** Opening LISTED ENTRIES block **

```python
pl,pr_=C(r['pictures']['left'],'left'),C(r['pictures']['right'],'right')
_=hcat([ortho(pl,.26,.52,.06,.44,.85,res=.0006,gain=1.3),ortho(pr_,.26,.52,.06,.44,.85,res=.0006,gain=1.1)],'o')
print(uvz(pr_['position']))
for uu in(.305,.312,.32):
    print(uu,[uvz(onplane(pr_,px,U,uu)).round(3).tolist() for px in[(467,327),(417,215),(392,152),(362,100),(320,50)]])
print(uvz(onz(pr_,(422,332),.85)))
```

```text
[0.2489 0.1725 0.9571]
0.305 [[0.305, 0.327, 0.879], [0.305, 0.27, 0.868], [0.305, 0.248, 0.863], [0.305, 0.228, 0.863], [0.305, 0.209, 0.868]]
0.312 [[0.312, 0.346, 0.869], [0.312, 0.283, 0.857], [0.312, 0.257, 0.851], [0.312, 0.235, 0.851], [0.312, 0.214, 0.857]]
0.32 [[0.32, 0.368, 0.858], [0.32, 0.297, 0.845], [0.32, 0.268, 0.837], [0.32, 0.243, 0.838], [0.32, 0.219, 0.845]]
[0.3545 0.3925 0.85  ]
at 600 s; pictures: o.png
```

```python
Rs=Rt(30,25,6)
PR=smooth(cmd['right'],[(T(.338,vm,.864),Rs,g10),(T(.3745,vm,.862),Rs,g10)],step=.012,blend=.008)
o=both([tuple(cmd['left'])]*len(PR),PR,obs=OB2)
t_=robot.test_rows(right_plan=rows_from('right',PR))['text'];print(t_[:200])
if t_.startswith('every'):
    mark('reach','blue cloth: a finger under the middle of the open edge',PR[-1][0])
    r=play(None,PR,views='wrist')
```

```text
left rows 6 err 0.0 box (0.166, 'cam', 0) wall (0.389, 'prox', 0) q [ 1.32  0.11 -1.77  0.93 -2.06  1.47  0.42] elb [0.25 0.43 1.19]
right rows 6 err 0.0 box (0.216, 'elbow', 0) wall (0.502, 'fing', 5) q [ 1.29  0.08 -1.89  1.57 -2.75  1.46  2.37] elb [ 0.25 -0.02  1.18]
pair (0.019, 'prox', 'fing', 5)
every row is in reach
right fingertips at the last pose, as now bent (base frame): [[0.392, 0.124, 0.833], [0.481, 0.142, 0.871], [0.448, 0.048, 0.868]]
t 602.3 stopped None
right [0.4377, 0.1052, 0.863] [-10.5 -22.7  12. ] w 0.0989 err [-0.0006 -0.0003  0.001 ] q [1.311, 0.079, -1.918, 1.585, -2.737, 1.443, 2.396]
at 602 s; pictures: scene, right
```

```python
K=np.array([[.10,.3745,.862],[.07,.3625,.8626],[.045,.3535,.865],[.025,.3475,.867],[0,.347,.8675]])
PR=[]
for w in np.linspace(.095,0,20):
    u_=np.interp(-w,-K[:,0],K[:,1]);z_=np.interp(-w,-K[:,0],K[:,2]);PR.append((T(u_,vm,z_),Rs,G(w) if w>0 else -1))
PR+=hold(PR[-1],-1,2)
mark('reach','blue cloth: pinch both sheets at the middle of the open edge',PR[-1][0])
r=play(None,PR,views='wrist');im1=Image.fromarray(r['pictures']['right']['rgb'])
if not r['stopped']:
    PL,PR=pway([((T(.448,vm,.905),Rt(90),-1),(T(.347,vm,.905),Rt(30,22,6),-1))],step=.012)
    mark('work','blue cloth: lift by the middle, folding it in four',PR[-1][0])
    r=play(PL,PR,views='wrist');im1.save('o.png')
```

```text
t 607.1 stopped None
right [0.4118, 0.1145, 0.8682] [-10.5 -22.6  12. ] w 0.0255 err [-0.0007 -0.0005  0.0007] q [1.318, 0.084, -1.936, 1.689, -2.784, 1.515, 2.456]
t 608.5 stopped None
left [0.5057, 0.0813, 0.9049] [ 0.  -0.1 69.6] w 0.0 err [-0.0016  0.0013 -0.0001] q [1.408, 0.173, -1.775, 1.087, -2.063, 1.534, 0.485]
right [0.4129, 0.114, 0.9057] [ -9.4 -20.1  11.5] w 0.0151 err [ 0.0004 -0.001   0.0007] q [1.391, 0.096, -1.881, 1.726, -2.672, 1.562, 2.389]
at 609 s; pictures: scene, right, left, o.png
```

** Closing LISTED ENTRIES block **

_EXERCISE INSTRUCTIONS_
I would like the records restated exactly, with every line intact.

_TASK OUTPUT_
```python
pl,pr_=C(r['pictures']['left'],'left'),C(r['pictures']['right'],'right')
_=hcat([ortho(pl,.26,.52,.06,.44,.85,res=.0006,gain=1.3),ortho(pr_,.26,.52,.06,.44,.85,res=.0006,gain=1.1)],'o')
print(uvz(pr_['position']))
for uu in(.305,.312,.32):
    print(uu,[uvz(onplane(pr_,px,U,uu)).round(3).tolist() for px in[(467,327),(417,215),(392,152),(362,100),(320,50)]])
print(uvz(onz(pr_,(422,332),.85)))
```

```text
[0.2489 0.1725 0.9571]
0.305 [[0.305, 0.327, 0.879], [0.305, 0.27, 0.868], [0.305, 0.248, 0.863], [0.305, 0.228, 0.863], [0.305, 0.209, 0.868]]
0.312 [[0.312, 0.346, 0.869], [0.312, 0.283, 0.857], [0.312, 0.257, 0.851], [0.312, 0.235, 0.851], [0.312, 0.214, 0.857]]
0.32 [[0.32, 0.368, 0.858], [0.32, 0.297, 0.845], [0.32, 0.268, 0.837], [0.32, 0.243, 0.838], [0.32, 0.219, 0.845]]
[0.3545 0.3925 0.85  ]
at 600 s; pictures: o.png
```

```python
Rs=Rt(30,25,6)
PR=smooth(cmd['right'],[(T(.338,vm,.864),Rs,g10),(T(.3745,vm,.862),Rs,g10)],step=.012,blend=.008)
o=both([tuple(cmd['left'])]*len(PR),PR,obs=OB2)
t_=robot.test_rows(right_plan=rows_from('right',PR))['text'];print(t_[:200])
if t_.startswith('every'):
    mark('reach','blue cloth: a finger under the middle of the open edge',PR[-1][0])
    r=play(None,PR,views='wrist')
```

```text
left rows 6 err 0.0 box (0.166, 'cam', 0) wall (0.389, 'prox', 0) q [ 1.32  0.11 -1.77  0.93 -2.06  1.47  0.42] elb [0.25 0.43 1.19]
right rows 6 err 0.0 box (0.216, 'elbow', 0) wall (0.502, 'fing', 5) q [ 1.29  0.08 -1.89  1.57 -2.75  1.46  2.37] elb [ 0.25 -0.02  1.18]
pair (0.019, 'prox', 'fing', 5)
every row is in reach
right fingertips at the last pose, as now bent (base frame): [[0.392, 0.124, 0.833], [0.481, 0.142, 0.871], [0.448, 0.048, 0.868]]
t 602.3 stopped None
right [0.4377, 0.1052, 0.863] [-10.5 -22.7  12. ] w 0.0989 err [-0.0006 -0.0003  0.001 ] q [1.311, 0.079, -1.918, 1.585, -2.737, 1.443, 2.396]
at 602 s; pictures: scene, right
```

```python
K=np.array([[.10,.3745,.862],[.07,.3625,.8626],[.045,.3535,.865],[.025,.3475,.867],[0,.347,.8675]])
PR=[]
for w in np.linspace(.095,0,20):
    u_=np.interp(-w,-K[:,0],K[:,1]);z_=np.interp(-w,-K[:,0],K[:,2]);PR.append((T(u_,vm,z_),Rs,G(w) if w>0 else -1))
PR+=hold(PR[-1],-1,2)
mark('reach','blue cloth: pinch both sheets at the middle of the open edge',PR[-1][0])
r=play(None,PR,views='wrist');im1=Image.fromarray(r['pictures']['right']['rgb'])
if not r['stopped']:
    PL,PR=pway([((T(.448,vm,.905),Rt(90),-1),(T(.347,vm,.905),Rt(30,22,6),-1))],step=.012)
    mark('work','blue cloth: lift by the middle, folding it in four',PR[-1][0])
    r=play(PL,PR,views='wrist');im1.save('o.png')
```

```text
t 607.1 stopped None
right [0.4118, 0.1145, 0.8682] [-10.5 -22.6  12. ] w 0.0255 err [-0.0007 -0.0005  0.0007] q [1.318, 0.084, -1.936, 1.689, -2.784, 1.515, 2.456]
t 608.5 stopped None
left [0.5057, 0.0813, 0.9049] [ 0.  -0.1 69.6] w 0.0 err [-0.0016  0.0013 -0.0001] q [1.408, 0.173, -1.775, 1.087, -2.063, 1.534, 0.485]
right [0.4129, 0.114, 0.9057] [ -9.4 -20.1  11.5] w 0.0151 err [ 0.0004 -0.001   0.0007] q [1.391, 0.096, -1.881, 1.726, -2.672, 1.562, 2.389]
at 609 s; pictures: scene, right, left, o.png
```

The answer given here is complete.